Les concentrations en oxygène dissout sous 250 mètres de profondeur dans l’estuaire du Saint-Laurent sont en chute depuis près de 100 ans. Les plus récentes données recueillies lors de missions à bord du navire océanographique Coriolis II montrent qu’elles se situent sous le seuil d’une hypoxie sévère.
Dans les années 1930, les concentrations en oxygène dissous s’élevait à 135 micromolaires (µM). Un taux qui est passé à environ 60 µM au milieu des années 1980 et qui est demeuré stable jusqu’en 2019, avec des variations de ± 5 µM. Depuis deux ans, les concentrations ont atteint un seuil inquiétant pour les scientifiques, affichant même des concentrations entre 34 et 30 µM en octobre dernier. Le seuil définissant une hypoxie sévère est de 62 micromolaires.
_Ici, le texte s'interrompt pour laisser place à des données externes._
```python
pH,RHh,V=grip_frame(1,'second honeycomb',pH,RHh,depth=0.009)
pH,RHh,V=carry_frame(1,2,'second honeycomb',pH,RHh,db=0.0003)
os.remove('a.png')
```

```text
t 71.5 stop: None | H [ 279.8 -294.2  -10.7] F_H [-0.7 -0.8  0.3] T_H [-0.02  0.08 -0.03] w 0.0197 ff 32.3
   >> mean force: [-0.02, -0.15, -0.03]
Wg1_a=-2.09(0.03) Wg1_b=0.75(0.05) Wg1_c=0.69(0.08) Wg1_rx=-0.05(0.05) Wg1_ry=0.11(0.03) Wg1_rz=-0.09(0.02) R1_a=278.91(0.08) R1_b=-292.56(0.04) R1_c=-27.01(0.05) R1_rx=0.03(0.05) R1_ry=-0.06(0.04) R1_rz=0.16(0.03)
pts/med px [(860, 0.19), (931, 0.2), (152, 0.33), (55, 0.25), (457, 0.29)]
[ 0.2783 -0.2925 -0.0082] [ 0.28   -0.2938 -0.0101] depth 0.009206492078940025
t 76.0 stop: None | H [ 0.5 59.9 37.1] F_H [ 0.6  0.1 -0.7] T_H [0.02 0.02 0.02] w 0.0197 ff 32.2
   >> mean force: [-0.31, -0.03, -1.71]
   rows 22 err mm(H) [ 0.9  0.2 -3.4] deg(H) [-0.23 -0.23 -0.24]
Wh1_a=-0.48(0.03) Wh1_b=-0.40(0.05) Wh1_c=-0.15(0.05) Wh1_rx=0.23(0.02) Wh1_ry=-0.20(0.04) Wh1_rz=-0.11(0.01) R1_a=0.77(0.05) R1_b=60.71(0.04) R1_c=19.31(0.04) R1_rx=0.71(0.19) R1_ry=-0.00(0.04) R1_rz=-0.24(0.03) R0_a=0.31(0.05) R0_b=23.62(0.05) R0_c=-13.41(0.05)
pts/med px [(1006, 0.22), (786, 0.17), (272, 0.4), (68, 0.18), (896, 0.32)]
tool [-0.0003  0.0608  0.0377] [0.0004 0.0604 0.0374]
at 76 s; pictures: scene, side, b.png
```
« À ces concentrations, plusieurs espèces ne peuvent survivre », indique la professeure Gwénaëlle Chaillou, qui est la titulaire de la Chaire de recherche du Canada sur la géochimie des hydrogéosystèmes côtiers. « Alors que les concentrations d’oxygène étaient stables les dix dernières années, on assiste depuis deux ans à une chute alarmante qui pourrait avoir de grave conséquences sur la macrofaune, comme les poissons, et la faune benthique, comme les crustacés et les mollusques, disparaîtraient. »
Les plus récentes données font suite à trois missions océanographiques sur le Coriolis II au courant des mois d’août, septembre et octobre. Elles étaient respectivement menées par des groupes de recherche de l’ISMER-UQAR, de l’Université McGill et de l’Université Concordia, d’étudiante et d’étudiants à la maîtrise en océanographie de l’ISMER-UQAR et, enfin, du Réseau Québec maritime (RQM) et de MEOPAR pour le projet TReX.
L’estuaire du Saint-Laurent est à un moment charnière, poursuit la professeure Chaillou. Les concentrations en oxygènes dissous sous 250 mètres de profondeurs laissent présager d’importants changements pour la préservation de cet écosystème et des organismes marins qui y habitent. « La superficie de la zone sous-oxygénée a pratiquement doublé en 15 ans! Dans ces conditions de sous-oxygénation aigue, les sédiments du St-Laurent pourraient devenir des sources pour plusieurs éléments chimiques, dont les sulfures dissous et des métaux, qui s’accumuleraient dans les eaux profondes. Quelles en seraient les conséquences écologiques, surtout quand ces eaux rejoignent la surface près de Tadoussac? », se questionne la titulaire de la Chaire de recherche du Canada sur la géochimie des hydrogéosystèmes côtiers.